The Irish man looks different close up. He is indeed tall, made taller by the orange helmet, and is perhaps older than Daniel originally thought. But he is strong and smiling and not unpleasant looking. ‘Hello,’ he smiles, one appropriate to the situation, Daniel thinks, although he cannot muster one himself. He nods. In other circumstances he would invite the man in, offer him a cup of tea.
‘Mister Sanders, we just have to take down this wall so that we can construct a new one. I’ve brought the drawings for you to have another look.’
Daniel wipes his forehead with the back of his hand. ‘What’s your name?’
‘I’m Vincent,’ he removes his helmet and runs a hand over his hair.
‘Vincent. You see, that wall was there when I moved to this house forty years ago. I have had my life in this house, and my wife too. She’s gone now, and the roses on the wall are all I have left.’ Tears come and Daniel brushes them away. His eyes sting with the sweat and the blood that he has wiped into them.
Vincent pulls a tissue from his pocket.
Daniel takes it and dabs his eyes and face. ‘I know this is nothing to do with you,’ he smiles; rubs his eyes with the tissue, then his nose and neck.
Vincent nods. ‘Daniel, I’ll see what we can do.’
He wonders if this is a trick.‘You will?’
‘I will. Now go and have a bath. I can assure you we won’t touch the wall today.’
This is the first time Daniel has come face to face with this man, but he has been watching him from the back window behind the curtain for weeks. He has seen how he speaks to the men, how he explains to the Poles with his arms and tools and slow, patient words what they should do next. So Daniel knows the look in the Irish man’s eye is sincere, and he would shake his hand but his own is trembling too violently. ‘Thank you.’ He nods instead, and watches him walk away down the path and out the gate.
It is when Vincent is on the parallel footpath that Daniel feels the ripple through the ground and hears the roar of thunder.
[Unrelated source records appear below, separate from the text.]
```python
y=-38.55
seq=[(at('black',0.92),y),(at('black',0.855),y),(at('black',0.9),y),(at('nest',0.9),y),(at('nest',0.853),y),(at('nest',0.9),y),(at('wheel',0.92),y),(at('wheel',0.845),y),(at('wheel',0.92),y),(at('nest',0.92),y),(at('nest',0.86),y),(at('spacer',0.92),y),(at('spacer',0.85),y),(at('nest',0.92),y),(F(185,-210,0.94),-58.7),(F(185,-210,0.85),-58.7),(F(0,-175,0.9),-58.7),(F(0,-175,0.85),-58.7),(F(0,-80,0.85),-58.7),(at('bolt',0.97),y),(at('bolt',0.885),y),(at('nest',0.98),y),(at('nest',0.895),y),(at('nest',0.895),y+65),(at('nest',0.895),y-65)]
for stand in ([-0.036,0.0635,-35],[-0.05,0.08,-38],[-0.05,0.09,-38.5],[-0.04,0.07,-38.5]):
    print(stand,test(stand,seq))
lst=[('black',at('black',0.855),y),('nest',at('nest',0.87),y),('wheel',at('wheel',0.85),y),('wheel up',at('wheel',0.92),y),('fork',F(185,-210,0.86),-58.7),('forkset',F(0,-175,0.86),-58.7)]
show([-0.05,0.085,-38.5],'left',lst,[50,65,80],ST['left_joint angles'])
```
He hears Vincent shout out in anger, and watches him bolt forwards, running on surprisingly nimble feet to try and stop them.
‘It’s too late,’ Daniel would say to him if he wasn’t falling to his knees.
The Irish man disappears through the neighbour’s door as the ground shakes and the air is filled with dust and earth and the blood-red roses, and the wall tumbles down.